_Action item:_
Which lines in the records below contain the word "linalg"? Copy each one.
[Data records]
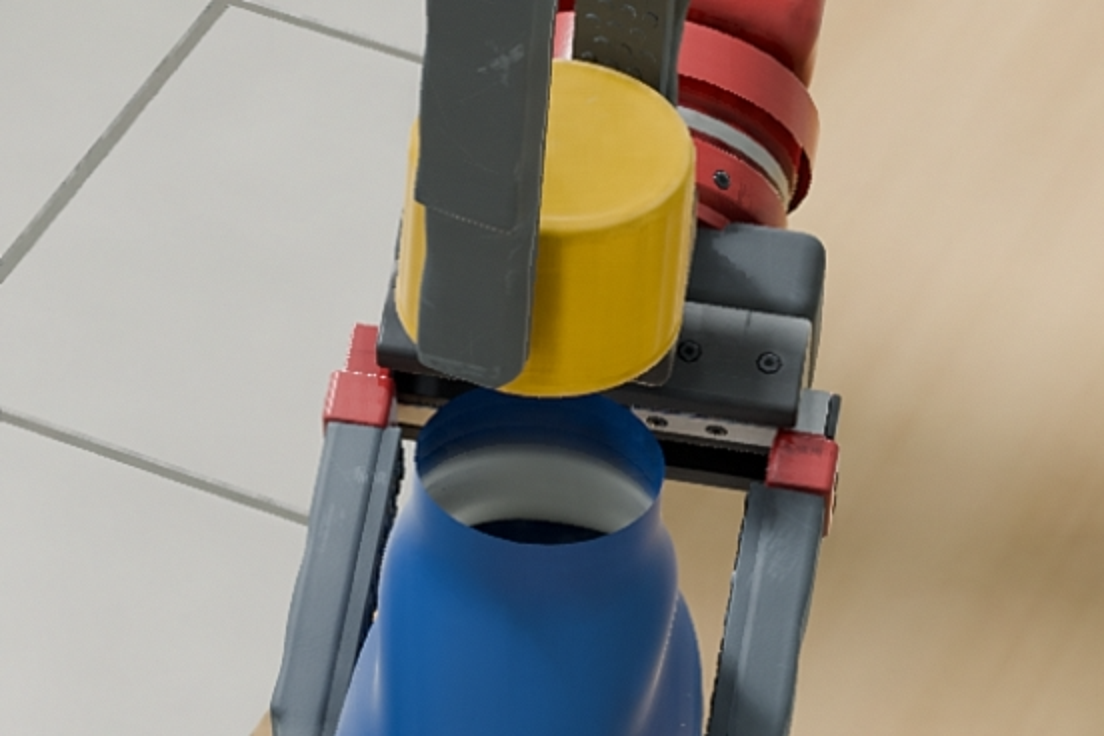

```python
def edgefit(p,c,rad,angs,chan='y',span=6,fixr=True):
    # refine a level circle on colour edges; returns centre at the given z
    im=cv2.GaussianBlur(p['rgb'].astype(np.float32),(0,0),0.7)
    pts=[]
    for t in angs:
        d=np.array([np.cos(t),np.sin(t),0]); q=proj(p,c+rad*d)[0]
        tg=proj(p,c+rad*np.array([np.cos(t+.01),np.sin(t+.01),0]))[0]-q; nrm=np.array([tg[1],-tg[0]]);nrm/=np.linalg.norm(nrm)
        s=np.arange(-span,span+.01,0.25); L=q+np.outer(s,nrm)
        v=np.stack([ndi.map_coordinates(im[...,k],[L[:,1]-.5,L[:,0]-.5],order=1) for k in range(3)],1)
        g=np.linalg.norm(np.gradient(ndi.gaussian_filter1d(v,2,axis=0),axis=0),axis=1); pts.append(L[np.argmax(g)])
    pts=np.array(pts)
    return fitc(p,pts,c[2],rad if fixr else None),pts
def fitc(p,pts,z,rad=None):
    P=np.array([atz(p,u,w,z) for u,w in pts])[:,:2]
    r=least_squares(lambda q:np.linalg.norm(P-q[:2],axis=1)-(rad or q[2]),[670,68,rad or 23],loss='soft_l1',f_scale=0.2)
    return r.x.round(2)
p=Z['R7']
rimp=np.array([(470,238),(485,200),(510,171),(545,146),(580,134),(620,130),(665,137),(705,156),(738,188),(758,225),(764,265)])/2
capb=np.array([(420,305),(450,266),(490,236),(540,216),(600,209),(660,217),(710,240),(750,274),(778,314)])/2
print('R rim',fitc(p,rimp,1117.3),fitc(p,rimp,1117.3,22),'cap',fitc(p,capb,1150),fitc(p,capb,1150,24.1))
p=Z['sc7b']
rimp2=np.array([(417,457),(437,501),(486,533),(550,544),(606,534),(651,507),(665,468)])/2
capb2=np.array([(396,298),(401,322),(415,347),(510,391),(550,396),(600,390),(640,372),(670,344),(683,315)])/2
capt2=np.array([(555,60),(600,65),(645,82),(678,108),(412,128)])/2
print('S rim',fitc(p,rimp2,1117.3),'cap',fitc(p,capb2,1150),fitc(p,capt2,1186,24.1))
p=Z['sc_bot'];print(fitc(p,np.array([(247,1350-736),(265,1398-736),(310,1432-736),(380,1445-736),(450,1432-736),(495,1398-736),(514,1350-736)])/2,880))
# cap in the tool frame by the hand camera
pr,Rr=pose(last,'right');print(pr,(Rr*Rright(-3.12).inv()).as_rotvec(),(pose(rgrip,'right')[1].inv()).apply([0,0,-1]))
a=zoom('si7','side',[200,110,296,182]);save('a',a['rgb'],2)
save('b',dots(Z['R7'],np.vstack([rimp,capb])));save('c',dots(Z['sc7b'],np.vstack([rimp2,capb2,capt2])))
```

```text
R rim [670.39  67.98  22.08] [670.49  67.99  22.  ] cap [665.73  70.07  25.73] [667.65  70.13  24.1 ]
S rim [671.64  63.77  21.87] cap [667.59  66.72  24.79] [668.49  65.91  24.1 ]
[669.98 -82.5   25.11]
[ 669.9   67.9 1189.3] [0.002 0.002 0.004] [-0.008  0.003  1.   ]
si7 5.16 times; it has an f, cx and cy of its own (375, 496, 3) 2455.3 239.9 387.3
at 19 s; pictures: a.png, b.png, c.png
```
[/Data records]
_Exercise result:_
        tg=proj(p,c+rad*np.array([np.cos(t+.01),np.sin(t+.01),0]))[0]-q; nrm=np.array([tg[1],-tg[0]]);nrm/=np.linalg.norm(nrm)
        g=np.linalg.norm(np.gradient(ndi.gaussian_filter1d(v,2,axis=0),axis=0),axis=1); pts.append(L[np.argmax(g)])
    r=least_squares(lambda q:np.linalg.norm(P-q[:2],axis=1)-(rad or q[2]),[670,68,rad or 23],loss='soft_l1',f_scale=0.2)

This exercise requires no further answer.